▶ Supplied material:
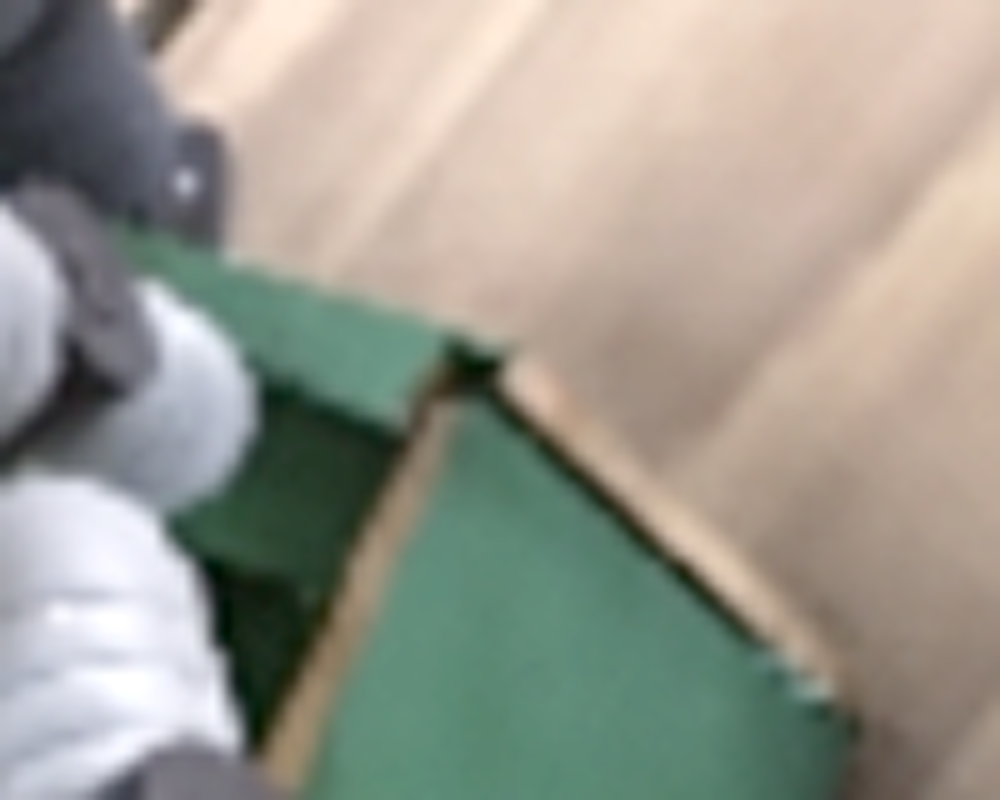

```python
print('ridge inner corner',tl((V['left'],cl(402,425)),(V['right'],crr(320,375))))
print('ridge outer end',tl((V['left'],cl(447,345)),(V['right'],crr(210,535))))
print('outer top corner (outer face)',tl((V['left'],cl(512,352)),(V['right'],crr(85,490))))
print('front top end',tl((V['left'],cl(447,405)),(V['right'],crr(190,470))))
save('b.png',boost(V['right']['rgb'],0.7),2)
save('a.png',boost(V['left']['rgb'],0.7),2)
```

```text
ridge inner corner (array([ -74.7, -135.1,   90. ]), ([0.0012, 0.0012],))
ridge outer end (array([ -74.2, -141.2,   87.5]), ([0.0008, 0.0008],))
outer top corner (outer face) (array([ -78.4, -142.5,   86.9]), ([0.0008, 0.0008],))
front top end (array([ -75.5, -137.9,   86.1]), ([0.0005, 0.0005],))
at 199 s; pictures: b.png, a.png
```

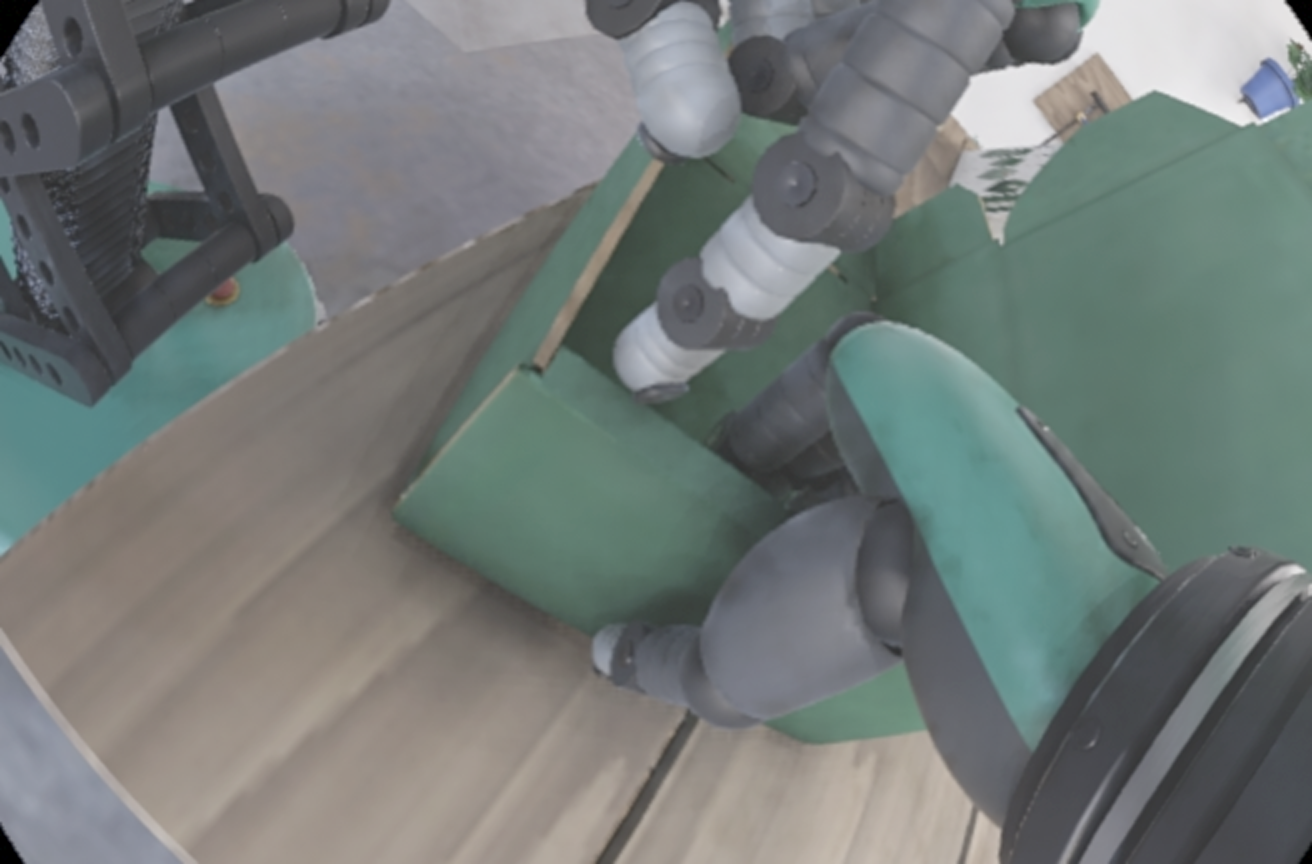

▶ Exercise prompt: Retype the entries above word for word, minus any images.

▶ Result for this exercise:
```python
print('ridge inner corner',tl((V['left'],cl(402,425)),(V['right'],crr(320,375))))
print('ridge outer end',tl((V['left'],cl(447,345)),(V['right'],crr(210,535))))
print('outer top corner (outer face)',tl((V['left'],cl(512,352)),(V['right'],crr(85,490))))
print('front top end',tl((V['left'],cl(447,405)),(V['right'],crr(190,470))))
save('b.png',boost(V['right']['rgb'],0.7),2)
save('a.png',boost(V['left']['rgb'],0.7),2)
```

```text
ridge inner corner (array([ -74.7, -135.1,   90. ]), ([0.0012, 0.0012],))
ridge outer end (array([ -74.2, -141.2,   87.5]), ([0.0008, 0.0008],))
outer top corner (outer face) (array([ -78.4, -142.5,   86.9]), ([0.0008, 0.0008],))
front top end (array([ -75.5, -137.9,   86.1]), ([0.0005, 0.0005],))
at 199 s; pictures: b.png, a.png
```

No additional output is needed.